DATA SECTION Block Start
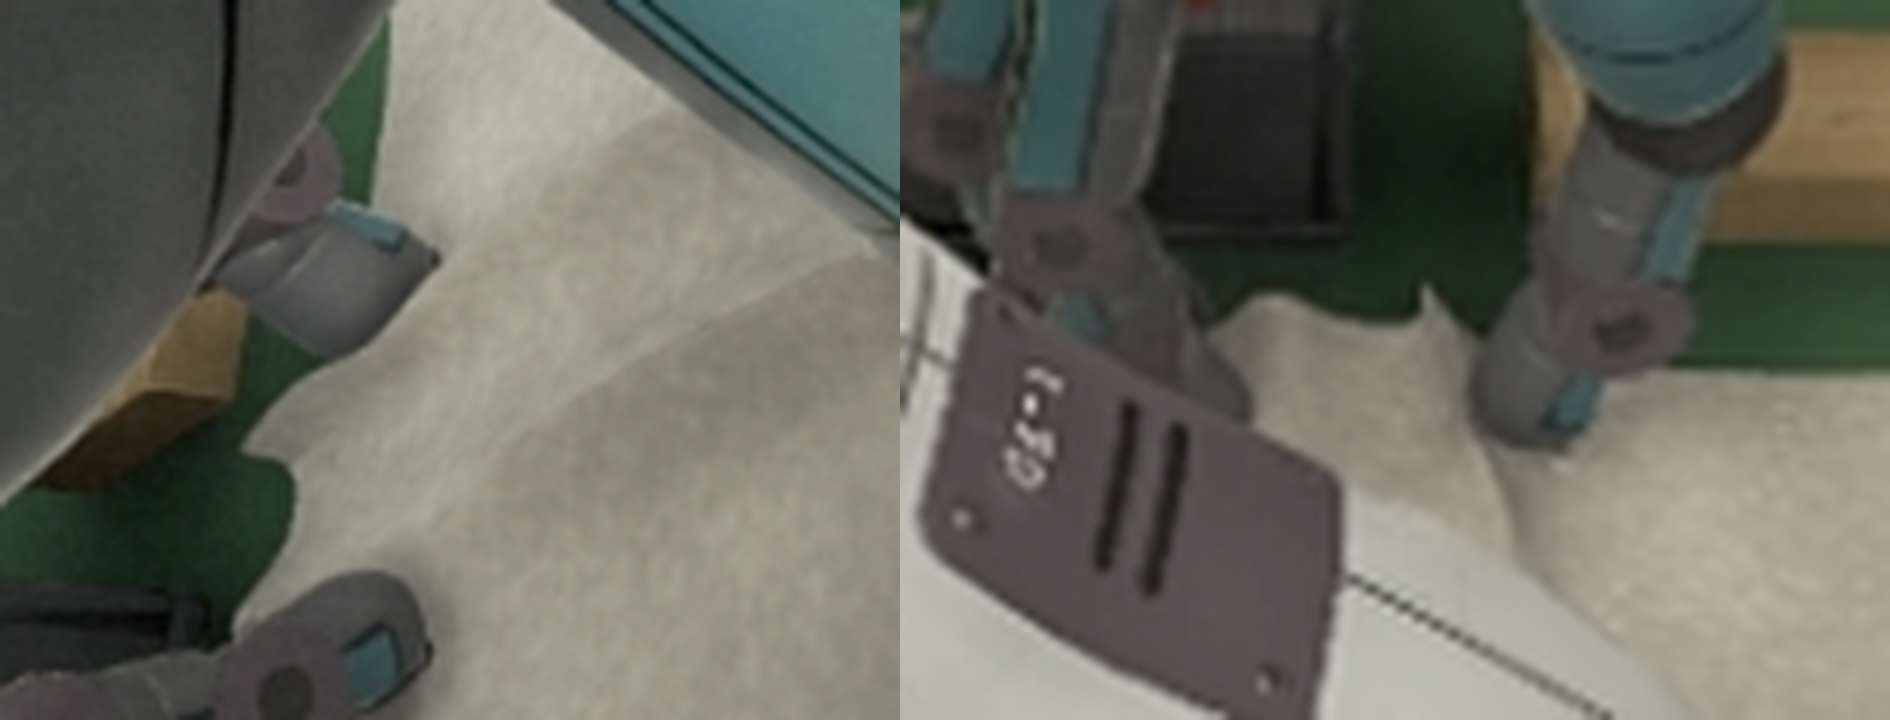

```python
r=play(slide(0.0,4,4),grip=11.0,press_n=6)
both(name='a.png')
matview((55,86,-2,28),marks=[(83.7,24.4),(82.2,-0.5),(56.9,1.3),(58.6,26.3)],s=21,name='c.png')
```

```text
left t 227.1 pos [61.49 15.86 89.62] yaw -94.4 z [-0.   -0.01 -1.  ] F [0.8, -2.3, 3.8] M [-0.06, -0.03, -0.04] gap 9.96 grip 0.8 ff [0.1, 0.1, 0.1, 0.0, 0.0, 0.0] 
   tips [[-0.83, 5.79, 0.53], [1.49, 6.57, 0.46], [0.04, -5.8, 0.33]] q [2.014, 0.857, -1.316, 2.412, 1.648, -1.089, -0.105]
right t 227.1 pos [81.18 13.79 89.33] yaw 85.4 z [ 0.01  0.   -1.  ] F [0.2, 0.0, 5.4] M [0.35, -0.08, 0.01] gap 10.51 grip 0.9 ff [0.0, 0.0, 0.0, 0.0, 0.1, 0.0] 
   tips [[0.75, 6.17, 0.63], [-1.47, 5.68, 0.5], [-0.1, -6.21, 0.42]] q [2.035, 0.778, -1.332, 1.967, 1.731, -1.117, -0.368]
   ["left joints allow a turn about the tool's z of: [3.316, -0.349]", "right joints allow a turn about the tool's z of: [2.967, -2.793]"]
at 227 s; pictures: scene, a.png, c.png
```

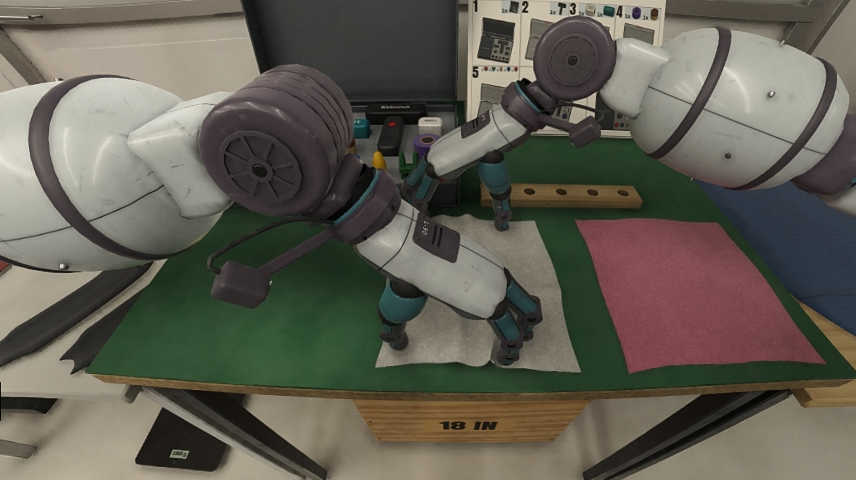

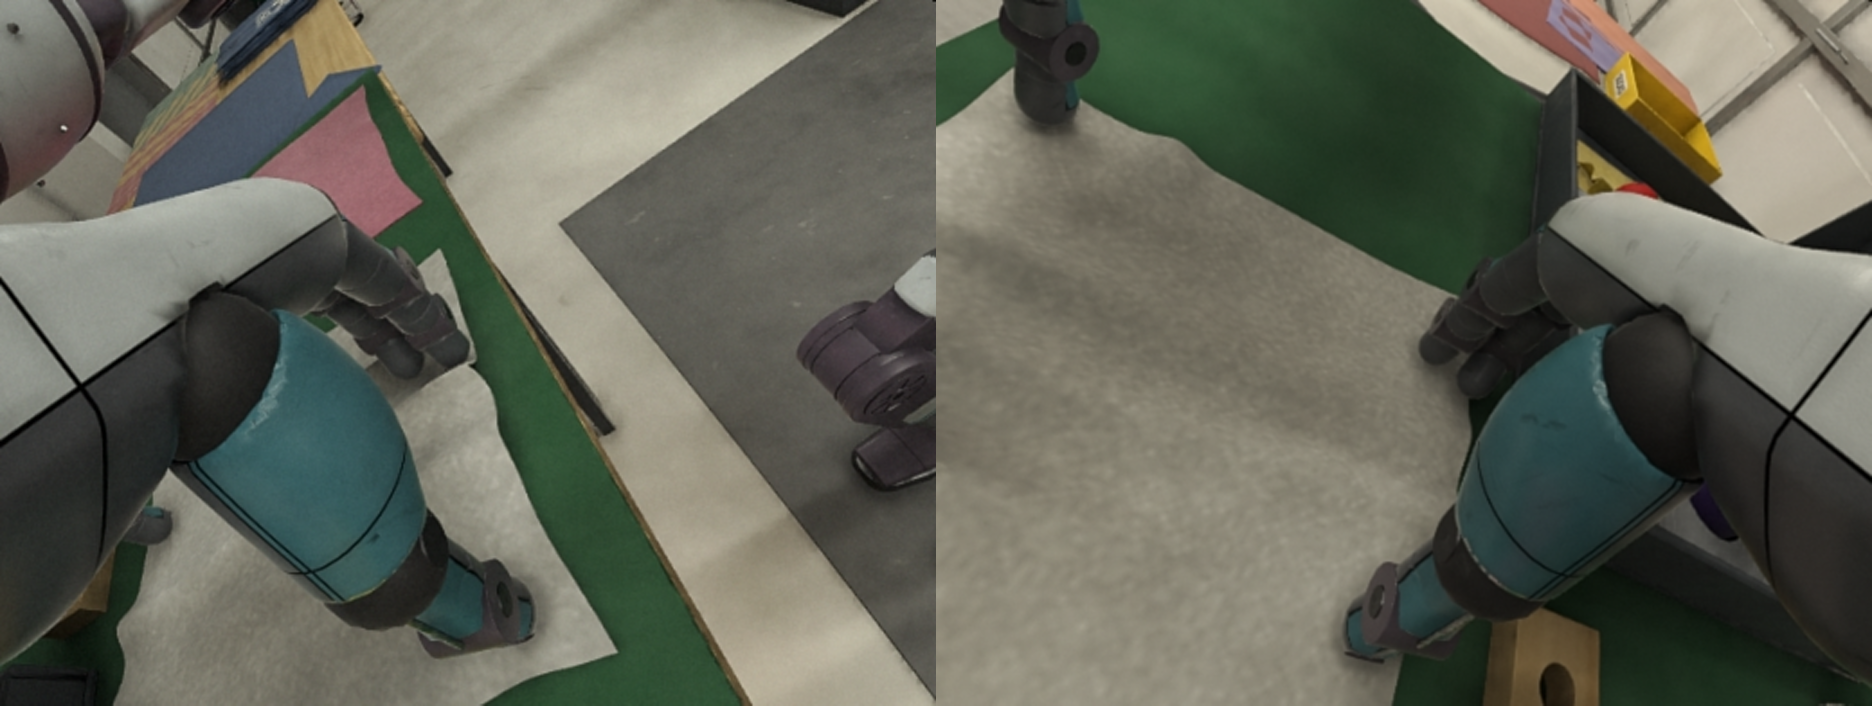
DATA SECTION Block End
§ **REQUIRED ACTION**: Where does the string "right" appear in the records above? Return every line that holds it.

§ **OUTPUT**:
right t 227.1 pos [81.18 13.79 89.33] yaw 85.4 z [ 0.01  0.   -1.  ] F [0.2, 0.0, 5.4] M [0.35, -0.08, 0.01] gap 10.51 grip 0.9 ff [0.0, 0.0, 0.0, 0.0, 0.1, 0.0] 
   ["left joints allow a turn about the tool's z of: [3.316, -0.349]", "right joints allow a turn about the tool's z of: [2.967, -2.793]"]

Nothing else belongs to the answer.